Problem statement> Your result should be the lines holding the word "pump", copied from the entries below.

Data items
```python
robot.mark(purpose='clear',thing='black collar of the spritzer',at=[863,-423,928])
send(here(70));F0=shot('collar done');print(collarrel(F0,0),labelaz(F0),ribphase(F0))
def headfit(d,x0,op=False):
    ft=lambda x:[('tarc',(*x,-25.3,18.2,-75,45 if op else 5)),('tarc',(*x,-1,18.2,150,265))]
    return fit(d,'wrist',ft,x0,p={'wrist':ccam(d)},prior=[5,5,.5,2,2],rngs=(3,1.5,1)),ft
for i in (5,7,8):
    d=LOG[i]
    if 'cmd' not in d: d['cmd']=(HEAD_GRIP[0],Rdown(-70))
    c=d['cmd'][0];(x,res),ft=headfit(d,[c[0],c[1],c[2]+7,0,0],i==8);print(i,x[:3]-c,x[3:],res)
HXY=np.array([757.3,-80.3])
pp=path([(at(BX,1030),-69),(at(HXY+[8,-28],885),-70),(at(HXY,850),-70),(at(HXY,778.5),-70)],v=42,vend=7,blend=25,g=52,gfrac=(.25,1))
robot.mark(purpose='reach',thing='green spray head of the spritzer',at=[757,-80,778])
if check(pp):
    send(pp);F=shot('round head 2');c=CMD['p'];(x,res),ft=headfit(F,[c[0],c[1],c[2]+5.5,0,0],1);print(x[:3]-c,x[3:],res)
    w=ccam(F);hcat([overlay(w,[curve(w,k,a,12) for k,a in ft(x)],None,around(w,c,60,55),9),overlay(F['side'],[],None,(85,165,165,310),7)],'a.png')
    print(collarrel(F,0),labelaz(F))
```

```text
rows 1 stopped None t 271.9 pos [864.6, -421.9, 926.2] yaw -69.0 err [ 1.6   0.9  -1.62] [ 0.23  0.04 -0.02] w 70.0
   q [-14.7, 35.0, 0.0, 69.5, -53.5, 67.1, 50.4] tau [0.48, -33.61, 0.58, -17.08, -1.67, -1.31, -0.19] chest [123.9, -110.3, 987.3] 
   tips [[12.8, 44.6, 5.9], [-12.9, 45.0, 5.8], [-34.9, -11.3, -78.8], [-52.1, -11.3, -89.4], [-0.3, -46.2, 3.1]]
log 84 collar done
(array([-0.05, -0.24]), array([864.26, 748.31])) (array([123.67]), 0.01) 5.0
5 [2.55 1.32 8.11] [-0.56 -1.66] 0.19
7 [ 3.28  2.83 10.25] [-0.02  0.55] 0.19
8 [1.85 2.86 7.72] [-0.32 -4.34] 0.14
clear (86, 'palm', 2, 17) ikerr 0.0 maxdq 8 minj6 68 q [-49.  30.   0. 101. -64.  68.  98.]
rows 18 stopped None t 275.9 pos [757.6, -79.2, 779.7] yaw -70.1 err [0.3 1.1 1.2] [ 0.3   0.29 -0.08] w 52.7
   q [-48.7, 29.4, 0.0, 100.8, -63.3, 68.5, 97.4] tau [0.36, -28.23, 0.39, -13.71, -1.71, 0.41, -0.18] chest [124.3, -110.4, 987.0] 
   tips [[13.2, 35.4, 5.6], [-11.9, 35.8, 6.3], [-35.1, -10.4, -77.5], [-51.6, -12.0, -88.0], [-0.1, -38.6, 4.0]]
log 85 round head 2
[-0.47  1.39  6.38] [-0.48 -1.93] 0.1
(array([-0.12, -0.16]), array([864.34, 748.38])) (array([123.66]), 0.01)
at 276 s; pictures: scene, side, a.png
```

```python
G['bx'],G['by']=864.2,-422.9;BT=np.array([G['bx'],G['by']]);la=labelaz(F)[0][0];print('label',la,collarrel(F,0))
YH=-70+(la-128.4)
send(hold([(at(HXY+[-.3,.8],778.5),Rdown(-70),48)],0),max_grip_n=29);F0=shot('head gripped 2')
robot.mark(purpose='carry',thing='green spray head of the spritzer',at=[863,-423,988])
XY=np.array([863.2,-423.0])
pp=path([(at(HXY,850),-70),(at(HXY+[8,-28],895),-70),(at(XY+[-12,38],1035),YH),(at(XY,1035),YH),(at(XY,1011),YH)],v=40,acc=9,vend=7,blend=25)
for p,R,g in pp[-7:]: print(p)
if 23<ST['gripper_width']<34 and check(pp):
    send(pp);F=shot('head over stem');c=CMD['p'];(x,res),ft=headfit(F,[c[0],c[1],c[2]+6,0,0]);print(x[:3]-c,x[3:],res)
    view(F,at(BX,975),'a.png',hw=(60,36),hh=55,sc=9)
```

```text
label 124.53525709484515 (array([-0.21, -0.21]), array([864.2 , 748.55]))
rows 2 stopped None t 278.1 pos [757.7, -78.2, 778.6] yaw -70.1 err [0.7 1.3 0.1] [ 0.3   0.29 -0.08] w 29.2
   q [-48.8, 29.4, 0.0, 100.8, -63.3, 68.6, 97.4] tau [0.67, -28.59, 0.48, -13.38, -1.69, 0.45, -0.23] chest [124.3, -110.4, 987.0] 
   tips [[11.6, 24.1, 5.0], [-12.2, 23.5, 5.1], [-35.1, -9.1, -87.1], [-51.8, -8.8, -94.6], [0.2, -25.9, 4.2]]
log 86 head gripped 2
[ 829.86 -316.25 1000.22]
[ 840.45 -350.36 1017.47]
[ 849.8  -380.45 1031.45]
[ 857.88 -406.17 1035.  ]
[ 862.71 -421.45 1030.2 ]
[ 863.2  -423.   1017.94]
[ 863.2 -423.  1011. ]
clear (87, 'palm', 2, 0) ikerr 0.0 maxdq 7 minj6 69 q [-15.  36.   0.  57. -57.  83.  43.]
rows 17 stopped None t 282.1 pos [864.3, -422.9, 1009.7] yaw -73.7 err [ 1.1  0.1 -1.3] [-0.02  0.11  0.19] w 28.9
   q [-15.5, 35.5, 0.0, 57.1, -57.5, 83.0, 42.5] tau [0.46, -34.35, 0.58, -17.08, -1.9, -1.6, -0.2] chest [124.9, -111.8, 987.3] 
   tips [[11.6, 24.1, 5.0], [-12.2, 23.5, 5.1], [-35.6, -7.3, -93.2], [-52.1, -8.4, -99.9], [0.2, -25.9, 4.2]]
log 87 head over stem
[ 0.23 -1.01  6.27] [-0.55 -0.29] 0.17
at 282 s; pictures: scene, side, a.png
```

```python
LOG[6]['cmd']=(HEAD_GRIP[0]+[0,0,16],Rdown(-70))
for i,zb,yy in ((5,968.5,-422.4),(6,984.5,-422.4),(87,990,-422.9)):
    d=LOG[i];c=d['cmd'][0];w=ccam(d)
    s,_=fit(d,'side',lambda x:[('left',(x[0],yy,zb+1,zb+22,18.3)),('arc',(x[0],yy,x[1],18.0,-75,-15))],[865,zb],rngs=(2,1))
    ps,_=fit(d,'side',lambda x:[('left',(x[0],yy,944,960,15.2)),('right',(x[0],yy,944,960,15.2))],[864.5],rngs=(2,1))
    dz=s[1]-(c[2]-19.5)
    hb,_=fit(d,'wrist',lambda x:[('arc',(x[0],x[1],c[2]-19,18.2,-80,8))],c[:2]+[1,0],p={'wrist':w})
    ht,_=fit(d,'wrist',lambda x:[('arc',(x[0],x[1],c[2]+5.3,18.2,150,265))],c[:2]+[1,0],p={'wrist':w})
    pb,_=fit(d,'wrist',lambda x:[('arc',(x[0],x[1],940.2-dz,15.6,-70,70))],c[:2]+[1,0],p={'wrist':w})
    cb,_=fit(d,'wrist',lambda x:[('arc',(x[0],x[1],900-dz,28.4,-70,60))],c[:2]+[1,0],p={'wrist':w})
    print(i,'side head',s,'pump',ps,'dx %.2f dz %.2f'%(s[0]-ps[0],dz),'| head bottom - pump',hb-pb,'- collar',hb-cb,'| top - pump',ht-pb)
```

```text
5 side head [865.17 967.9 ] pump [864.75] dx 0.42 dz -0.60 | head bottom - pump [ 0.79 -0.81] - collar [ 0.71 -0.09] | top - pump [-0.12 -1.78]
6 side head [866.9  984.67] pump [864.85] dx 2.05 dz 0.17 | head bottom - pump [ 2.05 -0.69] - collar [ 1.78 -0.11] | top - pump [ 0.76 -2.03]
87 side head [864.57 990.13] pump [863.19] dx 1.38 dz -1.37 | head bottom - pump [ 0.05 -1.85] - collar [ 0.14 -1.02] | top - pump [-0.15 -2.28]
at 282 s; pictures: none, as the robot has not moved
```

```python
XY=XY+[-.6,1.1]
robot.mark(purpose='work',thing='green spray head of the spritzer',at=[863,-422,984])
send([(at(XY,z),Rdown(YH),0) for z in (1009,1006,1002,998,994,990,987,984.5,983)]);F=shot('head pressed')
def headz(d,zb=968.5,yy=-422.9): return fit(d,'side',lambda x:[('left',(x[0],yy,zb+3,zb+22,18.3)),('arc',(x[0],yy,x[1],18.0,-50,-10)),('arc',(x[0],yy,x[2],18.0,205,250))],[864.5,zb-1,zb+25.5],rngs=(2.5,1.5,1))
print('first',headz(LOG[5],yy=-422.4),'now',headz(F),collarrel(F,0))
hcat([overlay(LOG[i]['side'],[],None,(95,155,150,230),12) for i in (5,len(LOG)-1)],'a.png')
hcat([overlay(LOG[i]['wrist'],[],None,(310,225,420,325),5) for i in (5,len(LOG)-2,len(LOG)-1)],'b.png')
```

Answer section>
    print(i,'side head',s,'pump',ps,'dx %.2f dz %.2f'%(s[0]-ps[0],dz),'| head bottom - pump',hb-pb,'- collar',hb-cb,'| top - pump',ht-pb)
5 side head [865.17 967.9 ] pump [864.75] dx 0.42 dz -0.60 | head bottom - pump [ 0.79 -0.81] - collar [ 0.71 -0.09] | top - pump [-0.12 -1.78]
6 side head [866.9  984.67] pump [864.85] dx 2.05 dz 0.17 | head bottom - pump [ 2.05 -0.69] - collar [ 1.78 -0.11] | top - pump [ 0.76 -2.03]
87 side head [864.57 990.13] pump [863.19] dx 1.38 dz -1.37 | head bottom - pump [ 0.05 -1.85] - collar [ 0.14 -1.02] | top - pump [-0.15 -2.28]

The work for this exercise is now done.